Subject | Re: Queen mother (of Britain) has died |
From | TradeSurplus |
Date | 2002-04-10 22:13 (2002-04-10 22:13) |
Message-ID | <m11t8.11967$iL2.3353706632@newssvr10.news.prodigy.com> |
Client | |
Newsgroups | alt.fan.tolkien |
Follows | Joy |
Followups | Joy (7h & 53m) Graeme (19h & 59m) David Flood (1d, 23h & 49m) |
JoyThis might look a bit like a flame but it's not meant to be. You really need to clear up in your mind the distinction between evolution and abiogenesis. From reading your posts the main points of your argument seem to be that the first stirrings of life on earth could not have started without a creator. That has nothing to do with evolution. Evolution takes as a starting assumption that life (or at least some kind of self-reproducing organsim) exists and then goes on to explain how the simplest forms of life developed into mice, dolphins and similarly complex and intelligent creatures.
Okay, I was trying to put things as simply as possible, since I didn't think that anybody would take this creation-evolution discussion in a Queen Mother thread too seriously.
I know evolutionists don't believe it was just "*bang* and look, a human! whoa, what are the odds?"
It has been calculated that the odds of a spontaneous formation of even a small protein, given *100 billion years* (10 to 20 times greater than the approximated age of the earth) is less than 1 to 10 to the 60th.

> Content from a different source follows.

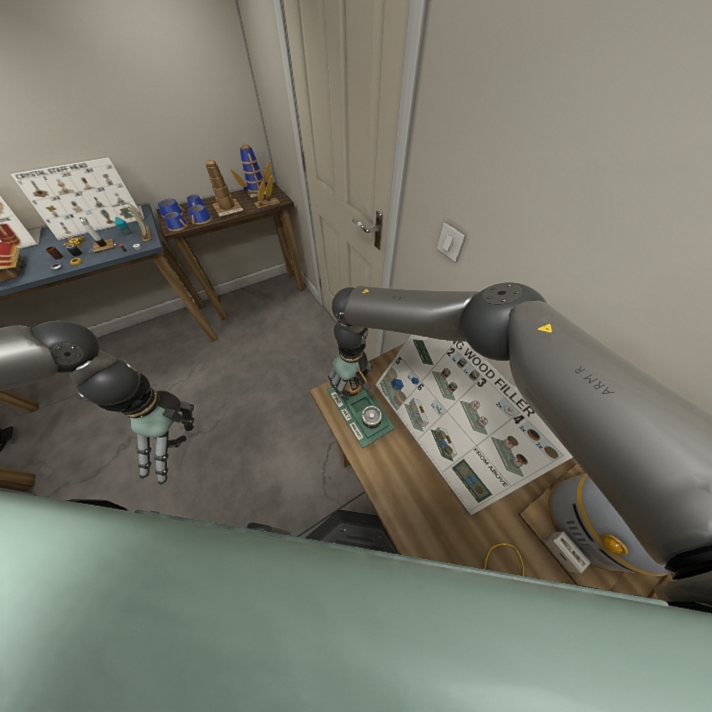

And where is DNA from? I find the complexity of DNA mind-boggling. (Could, of course, just be my mind.) But we have these incredibly complex polymers, perfectly arranged into strands that are, in humans, over a metre long... the DNA of a bacterium can be made up of easily a few million separate units. DNA is far more complex than a simple protein, and the odds of *that* forming over 100 billion years are already slim... so if the odds of even a protein forming are ridiculous, I would think the odds of DNA strands happily forming into pretty spirals that *also* contain meaningful code, even over several billion years, are even tinier.
That's why I said the probability of evolution was slim.